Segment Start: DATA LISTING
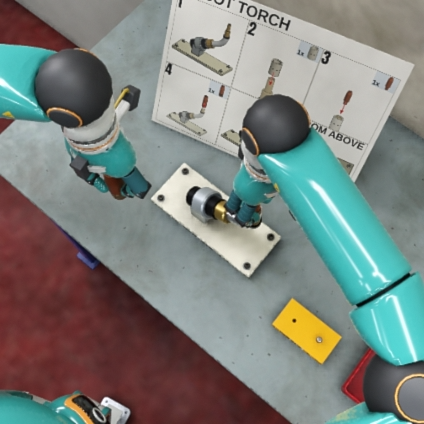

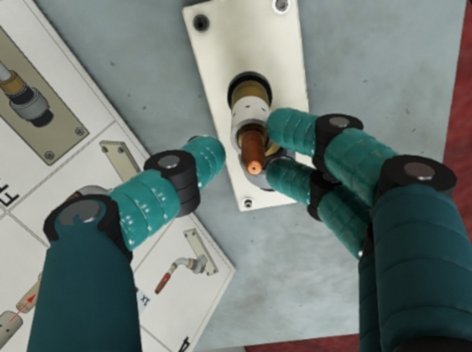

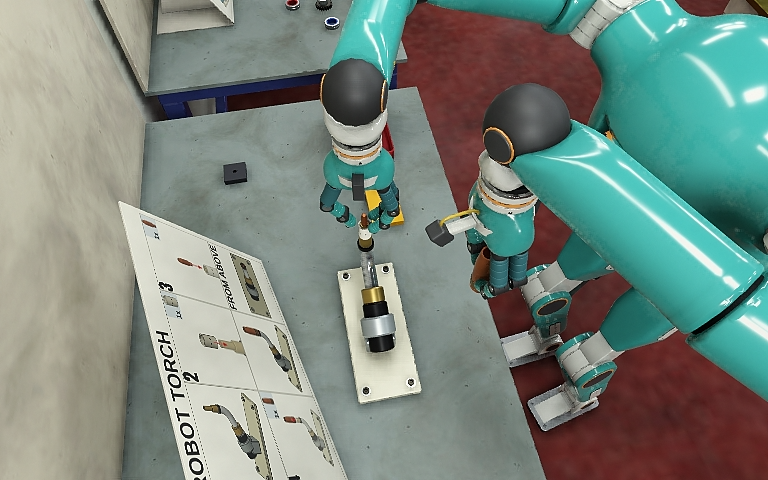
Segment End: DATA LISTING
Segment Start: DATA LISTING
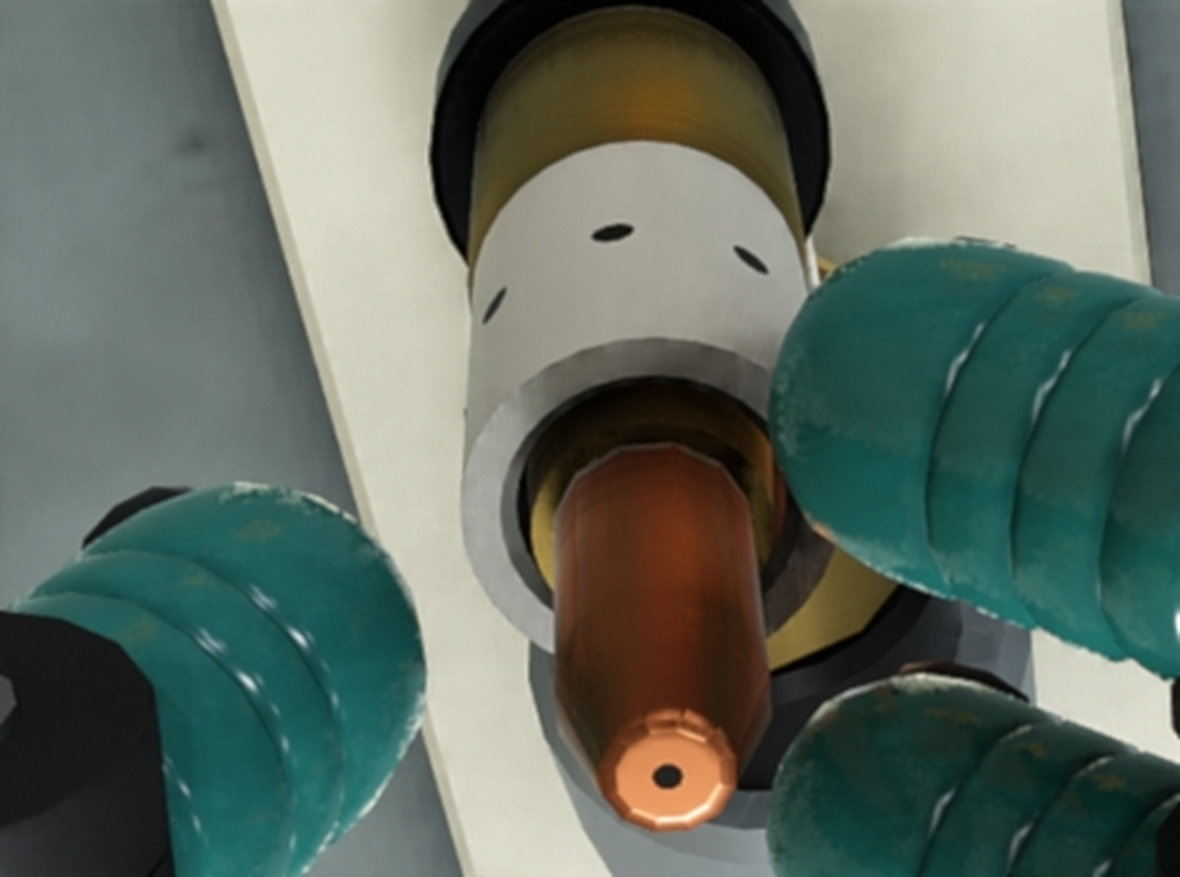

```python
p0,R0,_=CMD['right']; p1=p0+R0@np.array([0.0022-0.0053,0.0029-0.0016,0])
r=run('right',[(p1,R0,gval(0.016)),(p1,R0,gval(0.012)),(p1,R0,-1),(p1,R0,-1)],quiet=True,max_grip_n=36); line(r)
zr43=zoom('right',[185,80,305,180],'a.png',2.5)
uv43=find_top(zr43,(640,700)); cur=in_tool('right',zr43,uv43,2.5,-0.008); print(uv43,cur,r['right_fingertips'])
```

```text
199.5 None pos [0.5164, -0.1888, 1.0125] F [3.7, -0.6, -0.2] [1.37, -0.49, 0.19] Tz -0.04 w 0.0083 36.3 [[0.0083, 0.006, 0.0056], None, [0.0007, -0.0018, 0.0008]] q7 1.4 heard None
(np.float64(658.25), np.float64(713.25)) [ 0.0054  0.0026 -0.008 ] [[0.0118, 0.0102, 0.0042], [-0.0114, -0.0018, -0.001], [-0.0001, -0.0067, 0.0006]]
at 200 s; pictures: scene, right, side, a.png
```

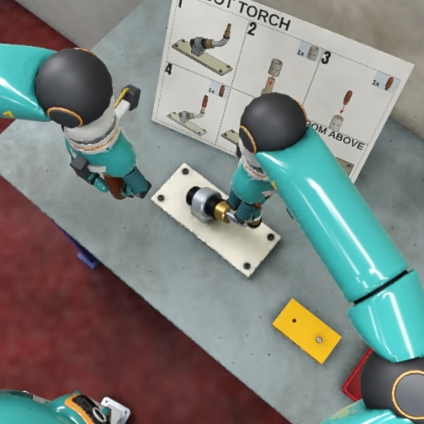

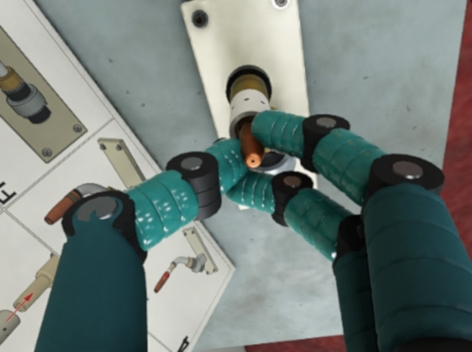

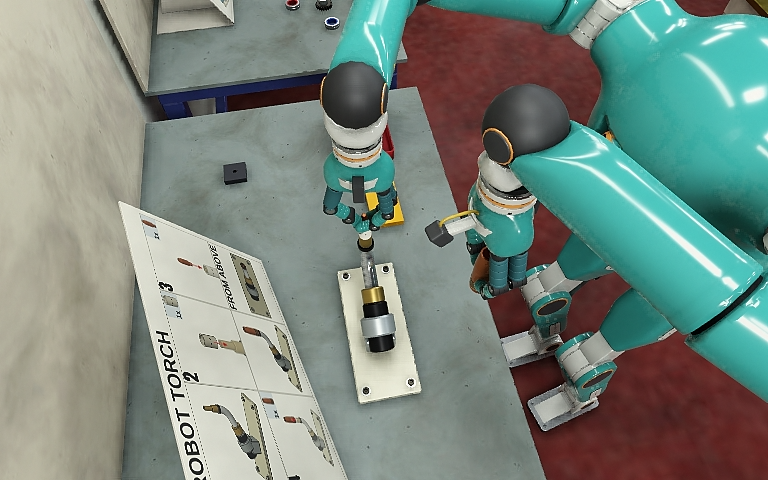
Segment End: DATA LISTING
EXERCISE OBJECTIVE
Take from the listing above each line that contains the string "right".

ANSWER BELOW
p0,R0,_=CMD['right']; p1=p0+R0@np.array([0.0022-0.0053,0.0029-0.0016,0])
r=run('right',[(p1,R0,gval(0.016)),(p1,R0,gval(0.012)),(p1,R0,-1),(p1,R0,-1)],quiet=True,max_grip_n=36); line(r)
zr43=zoom('right',[185,80,305,180],'a.png',2.5)
uv43=find_top(zr43,(640,700)); cur=in_tool('right',zr43,uv43,2.5,-0.008); print(uv43,cur,r['right_fingertips'])
at 200 s; pictures: scene, right, side, a.png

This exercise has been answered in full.